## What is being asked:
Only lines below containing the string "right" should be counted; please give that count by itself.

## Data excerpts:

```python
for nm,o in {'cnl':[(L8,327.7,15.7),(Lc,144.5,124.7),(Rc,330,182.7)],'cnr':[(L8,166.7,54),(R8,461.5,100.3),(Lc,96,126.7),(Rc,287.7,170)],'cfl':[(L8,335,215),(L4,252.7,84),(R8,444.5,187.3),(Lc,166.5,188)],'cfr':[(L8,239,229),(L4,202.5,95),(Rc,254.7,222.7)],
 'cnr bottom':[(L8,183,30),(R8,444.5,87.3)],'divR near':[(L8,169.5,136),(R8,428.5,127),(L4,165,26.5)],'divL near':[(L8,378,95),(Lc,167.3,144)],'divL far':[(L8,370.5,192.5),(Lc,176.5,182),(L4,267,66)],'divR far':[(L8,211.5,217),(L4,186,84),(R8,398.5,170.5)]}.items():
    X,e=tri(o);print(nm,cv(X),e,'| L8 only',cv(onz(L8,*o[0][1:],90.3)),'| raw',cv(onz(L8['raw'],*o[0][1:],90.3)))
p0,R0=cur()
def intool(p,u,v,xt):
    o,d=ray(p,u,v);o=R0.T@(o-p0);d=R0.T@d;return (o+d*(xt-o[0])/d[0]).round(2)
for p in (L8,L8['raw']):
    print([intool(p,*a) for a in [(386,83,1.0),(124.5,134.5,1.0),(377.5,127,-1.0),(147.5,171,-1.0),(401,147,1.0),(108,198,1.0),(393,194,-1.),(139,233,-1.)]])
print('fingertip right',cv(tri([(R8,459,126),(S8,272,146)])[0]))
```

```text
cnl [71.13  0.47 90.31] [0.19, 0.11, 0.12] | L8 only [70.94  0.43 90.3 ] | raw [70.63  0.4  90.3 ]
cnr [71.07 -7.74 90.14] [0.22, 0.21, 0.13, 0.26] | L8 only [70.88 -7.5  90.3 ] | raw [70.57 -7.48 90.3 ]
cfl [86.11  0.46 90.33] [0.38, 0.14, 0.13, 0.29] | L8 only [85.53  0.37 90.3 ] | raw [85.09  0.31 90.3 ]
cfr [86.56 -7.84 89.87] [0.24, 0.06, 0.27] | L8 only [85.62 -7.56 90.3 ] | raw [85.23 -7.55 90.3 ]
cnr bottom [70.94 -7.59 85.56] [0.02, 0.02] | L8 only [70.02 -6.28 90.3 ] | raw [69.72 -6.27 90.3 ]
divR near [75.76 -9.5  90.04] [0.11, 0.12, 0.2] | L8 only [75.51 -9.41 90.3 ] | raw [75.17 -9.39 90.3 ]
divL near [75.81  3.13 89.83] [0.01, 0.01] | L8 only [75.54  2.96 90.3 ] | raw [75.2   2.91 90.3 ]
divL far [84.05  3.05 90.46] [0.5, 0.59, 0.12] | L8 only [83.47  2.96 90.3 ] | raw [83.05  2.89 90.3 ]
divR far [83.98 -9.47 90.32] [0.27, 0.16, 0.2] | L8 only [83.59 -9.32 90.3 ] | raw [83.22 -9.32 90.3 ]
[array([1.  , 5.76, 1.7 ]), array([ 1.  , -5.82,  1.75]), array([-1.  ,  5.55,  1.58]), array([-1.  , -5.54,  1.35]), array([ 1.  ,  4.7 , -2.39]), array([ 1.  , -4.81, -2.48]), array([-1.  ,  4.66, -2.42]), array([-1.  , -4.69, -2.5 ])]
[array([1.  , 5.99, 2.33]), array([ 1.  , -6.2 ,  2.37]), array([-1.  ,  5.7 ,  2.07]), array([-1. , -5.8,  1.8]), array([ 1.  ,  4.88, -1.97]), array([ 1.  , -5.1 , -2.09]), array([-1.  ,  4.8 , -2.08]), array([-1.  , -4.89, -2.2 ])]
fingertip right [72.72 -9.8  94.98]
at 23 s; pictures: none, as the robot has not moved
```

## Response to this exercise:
2